Tuesday - 12 June 2018


Tonight it was a much brighter and  a more starry night. I had sight of a bright satellite to steer by initially and then a conveniently placed line of three stars to help guide me.

We had Fernando Alonso with us!
 The Watch system we are using means that you don’t get to be on watch for the same time periods each day, so for example, there is one watch period that is all in darkness, and the two watches alternate who is on at this time. The other watch had the all darkness watch tonight, but it clouded over during the night and they lost site of the stars.

Coming on deck at 3:45 was a struggle, and there were 2 on my watch who were having to work at staying awake. You always seem to perk up when it is your turn to drive, but after that, it is even more difficult to keep awake.

On Saturday Harry had asked if I thought we would see dolphins and I had confidently said you. Fortunately my confidence was not misplaced and we have seen dolphins each day. Today we have had at least 4 pods. 2 stayed with us for long periods, playing in the bow wave. We watch entranced until they get bored of us and vanish as quickly as they arrived.

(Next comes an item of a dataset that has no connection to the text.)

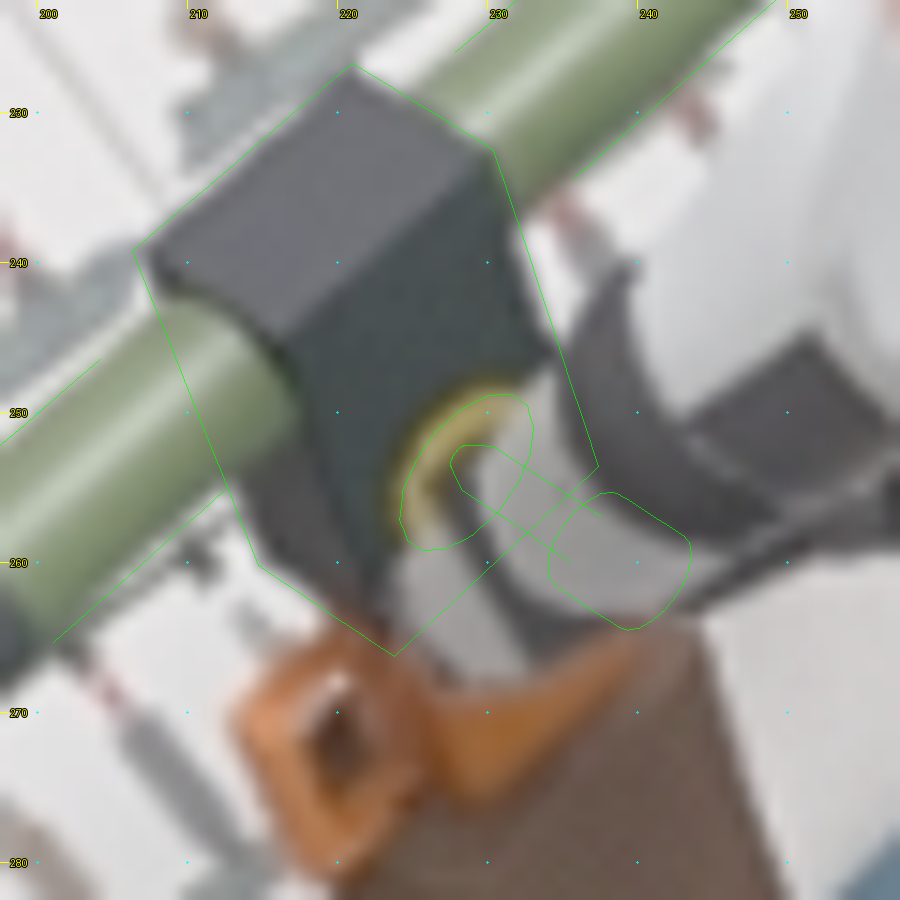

In the evening, we had something to trump the dolphins. We saw a plume of water being blown into the air. When it was repeated, we realised that it was a whale, heading in the other direction, about 300 metres to the side of us.  We could see its back as it came to the surface to breathe and a small fountain resulting from every breath. It heading serenely on, completely un-phased by us.  Afterwards we questioned what some of the depth sounds meant. We knew that we were in 4000plus metres of water and most of the time the depth sounder could not get a reading. Every so often a shallow reading would show. Was this the boat being in a critical depth of water and the echo sounder hearing the result of a previous ping, or was there shoal of fish or something bigger swimming under the boat. We will never know.

Distance covered today
159
nautical miles
Trip distance covered
537
nautical miles
Distance covered 2018
1257
nautical miles

Steve (and Tricia)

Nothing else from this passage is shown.